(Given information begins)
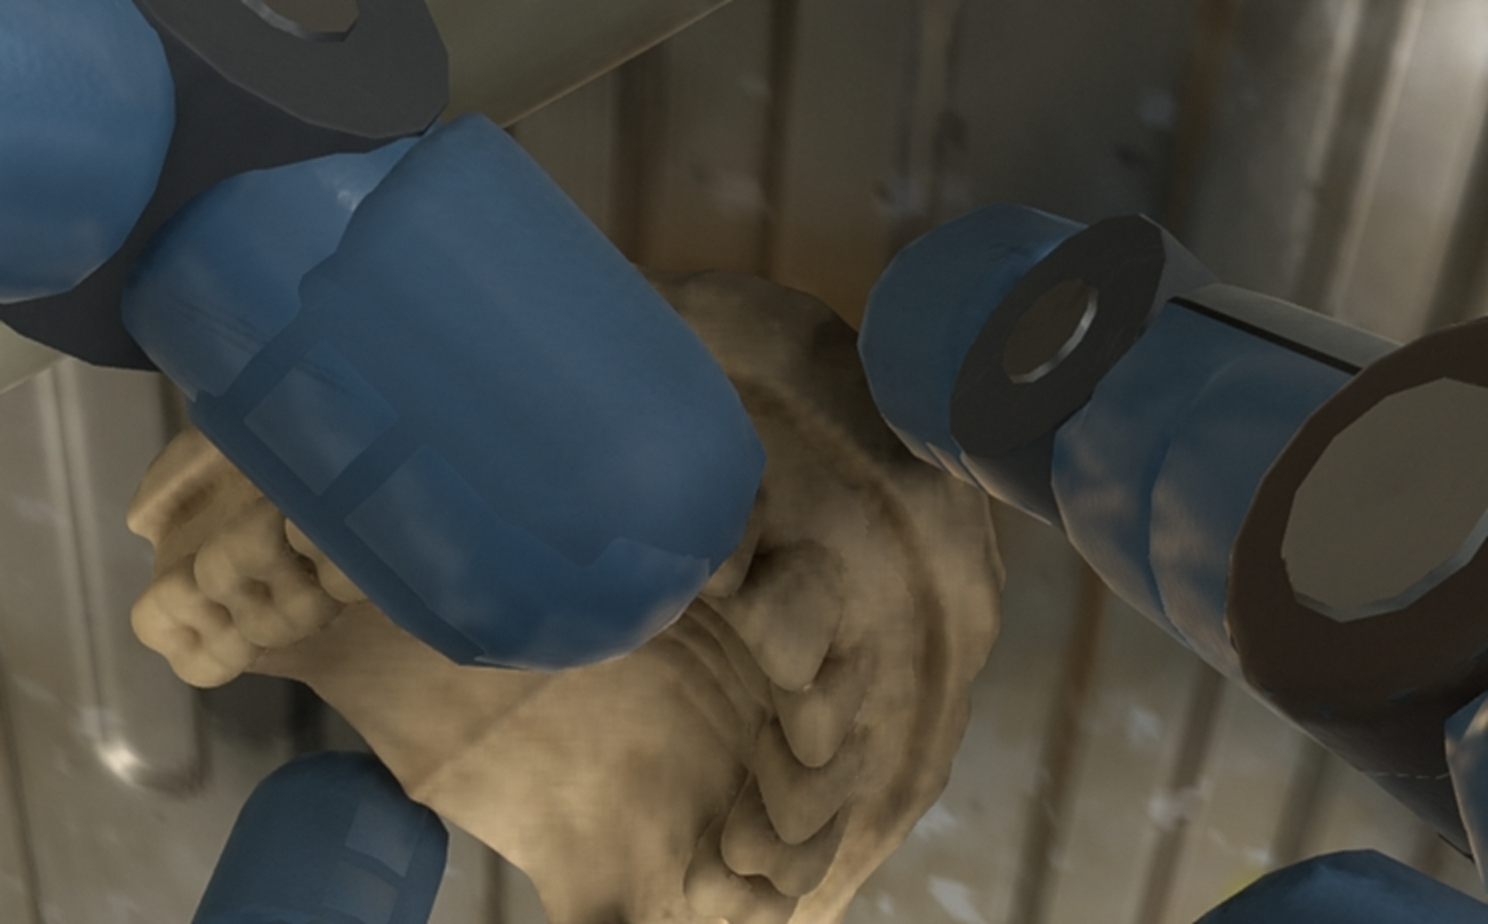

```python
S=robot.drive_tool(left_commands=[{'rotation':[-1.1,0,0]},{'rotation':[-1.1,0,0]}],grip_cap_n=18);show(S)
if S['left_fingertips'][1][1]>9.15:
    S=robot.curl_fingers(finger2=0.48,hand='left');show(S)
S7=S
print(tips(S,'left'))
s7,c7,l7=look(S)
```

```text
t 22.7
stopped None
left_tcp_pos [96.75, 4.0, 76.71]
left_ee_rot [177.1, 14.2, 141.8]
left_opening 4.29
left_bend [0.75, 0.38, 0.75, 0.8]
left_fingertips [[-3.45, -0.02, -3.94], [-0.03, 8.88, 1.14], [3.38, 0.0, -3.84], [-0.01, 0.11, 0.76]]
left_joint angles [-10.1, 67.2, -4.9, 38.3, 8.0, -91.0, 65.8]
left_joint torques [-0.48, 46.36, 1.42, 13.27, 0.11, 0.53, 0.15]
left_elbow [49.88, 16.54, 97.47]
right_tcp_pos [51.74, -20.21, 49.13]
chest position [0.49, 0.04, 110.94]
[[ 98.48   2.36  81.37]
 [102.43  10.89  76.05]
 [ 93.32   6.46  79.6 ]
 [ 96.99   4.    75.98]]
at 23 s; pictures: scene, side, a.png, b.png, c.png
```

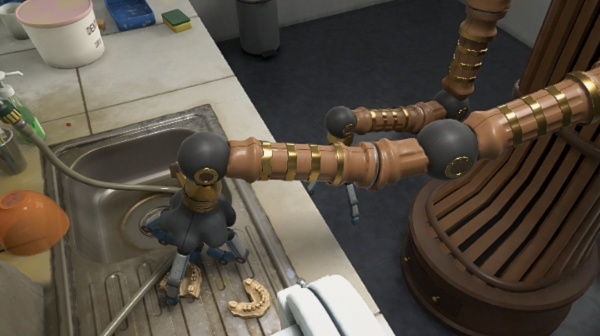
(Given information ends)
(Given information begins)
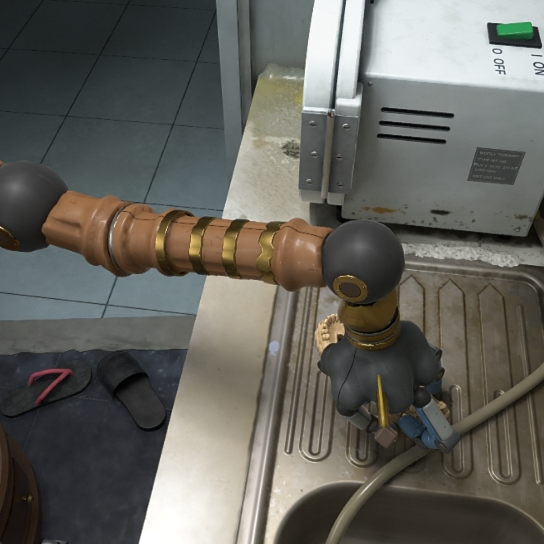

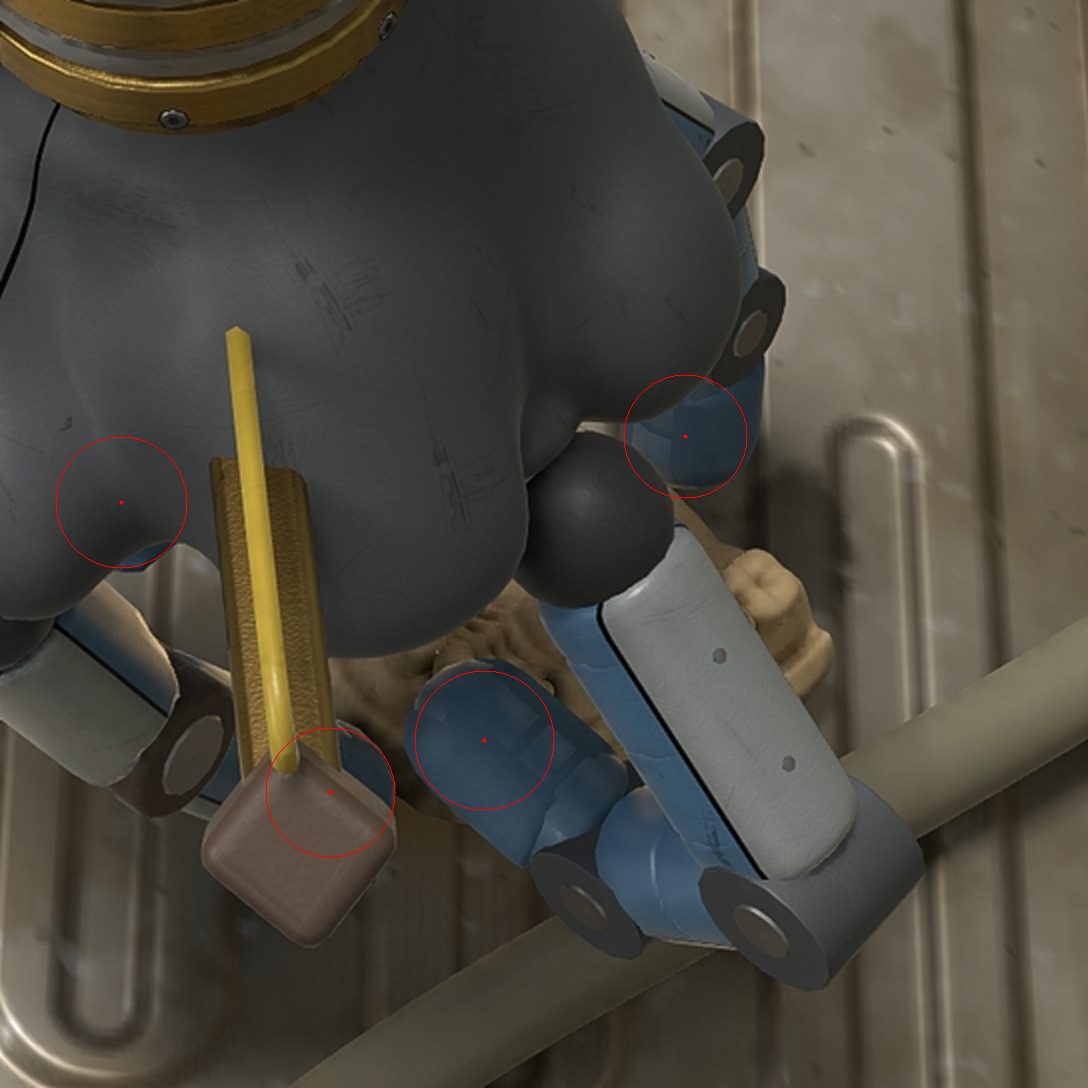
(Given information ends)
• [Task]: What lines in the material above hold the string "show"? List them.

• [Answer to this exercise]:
S=robot.drive_tool(left_commands=[{'rotation':[-1.1,0,0]},{'rotation':[-1.1,0,0]}],grip_cap_n=18);show(S)
    S=robot.curl_fingers(finger2=0.48,hand='left');show(S)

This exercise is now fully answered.